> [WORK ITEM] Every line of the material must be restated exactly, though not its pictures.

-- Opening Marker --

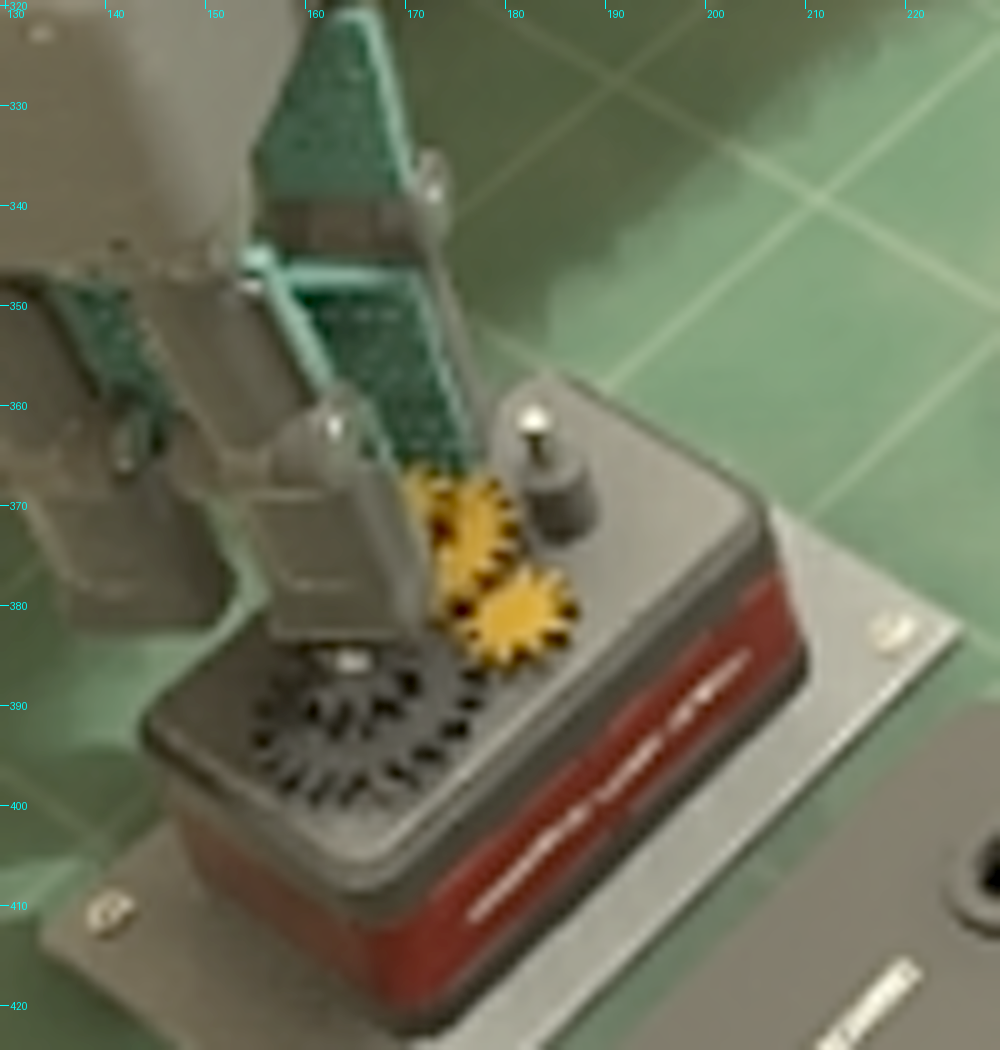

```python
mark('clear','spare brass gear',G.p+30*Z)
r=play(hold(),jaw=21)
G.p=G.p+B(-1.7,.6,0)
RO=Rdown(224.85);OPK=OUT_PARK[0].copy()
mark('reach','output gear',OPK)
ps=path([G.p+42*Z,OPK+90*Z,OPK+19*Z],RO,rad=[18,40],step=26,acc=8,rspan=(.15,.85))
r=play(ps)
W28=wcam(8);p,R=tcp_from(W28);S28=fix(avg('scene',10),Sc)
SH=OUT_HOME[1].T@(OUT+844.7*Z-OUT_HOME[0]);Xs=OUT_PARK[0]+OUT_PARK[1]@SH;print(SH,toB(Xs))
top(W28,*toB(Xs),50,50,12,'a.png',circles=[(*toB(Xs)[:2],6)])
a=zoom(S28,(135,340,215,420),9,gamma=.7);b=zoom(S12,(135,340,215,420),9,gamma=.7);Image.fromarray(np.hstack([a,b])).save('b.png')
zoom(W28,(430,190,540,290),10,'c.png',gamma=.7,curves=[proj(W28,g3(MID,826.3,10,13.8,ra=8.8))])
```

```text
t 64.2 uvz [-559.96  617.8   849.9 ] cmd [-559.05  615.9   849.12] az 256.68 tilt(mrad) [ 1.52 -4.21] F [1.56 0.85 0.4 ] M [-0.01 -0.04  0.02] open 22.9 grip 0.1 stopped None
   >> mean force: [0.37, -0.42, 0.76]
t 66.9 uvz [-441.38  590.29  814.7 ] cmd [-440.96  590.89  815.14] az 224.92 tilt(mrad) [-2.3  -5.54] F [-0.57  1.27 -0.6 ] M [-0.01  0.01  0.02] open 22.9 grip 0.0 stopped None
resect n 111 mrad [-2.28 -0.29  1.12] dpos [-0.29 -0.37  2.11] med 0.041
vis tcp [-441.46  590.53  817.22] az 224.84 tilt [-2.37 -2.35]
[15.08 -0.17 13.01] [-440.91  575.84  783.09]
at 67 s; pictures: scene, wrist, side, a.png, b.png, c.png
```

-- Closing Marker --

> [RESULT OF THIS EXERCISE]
```python
mark('clear','spare brass gear',G.p+30*Z)
r=play(hold(),jaw=21)
G.p=G.p+B(-1.7,.6,0)
RO=Rdown(224.85);OPK=OUT_PARK[0].copy()
mark('reach','output gear',OPK)
ps=path([G.p+42*Z,OPK+90*Z,OPK+19*Z],RO,rad=[18,40],step=26,acc=8,rspan=(.15,.85))
r=play(ps)
W28=wcam(8);p,R=tcp_from(W28);S28=fix(avg('scene',10),Sc)
SH=OUT_HOME[1].T@(OUT+844.7*Z-OUT_HOME[0]);Xs=OUT_PARK[0]+OUT_PARK[1]@SH;print(SH,toB(Xs))
top(W28,*toB(Xs),50,50,12,'a.png',circles=[(*toB(Xs)[:2],6)])
a=zoom(S28,(135,340,215,420),9,gamma=.7);b=zoom(S12,(135,340,215,420),9,gamma=.7);Image.fromarray(np.hstack([a,b])).save('b.png')
zoom(W28,(430,190,540,290),10,'c.png',gamma=.7,curves=[proj(W28,g3(MID,826.3,10,13.8,ra=8.8))])
```

```text
t 64.2 uvz [-559.96  617.8   849.9 ] cmd [-559.05  615.9   849.12] az 256.68 tilt(mrad) [ 1.52 -4.21] F [1.56 0.85 0.4 ] M [-0.01 -0.04  0.02] open 22.9 grip 0.1 stopped None
   >> mean force: [0.37, -0.42, 0.76]
t 66.9 uvz [-441.38  590.29  814.7 ] cmd [-440.96  590.89  815.14] az 224.92 tilt(mrad) [-2.3  -5.54] F [-0.57  1.27 -0.6 ] M [-0.01  0.01  0.02] open 22.9 grip 0.0 stopped None
resect n 111 mrad [-2.28 -0.29  1.12] dpos [-0.29 -0.37  2.11] med 0.041
vis tcp [-441.46  590.53  817.22] az 224.84 tilt [-2.37 -2.35]
[15.08 -0.17 13.01] [-440.91  575.84  783.09]
at 67 s; pictures: scene, wrist, side, a.png, b.png, c.png
```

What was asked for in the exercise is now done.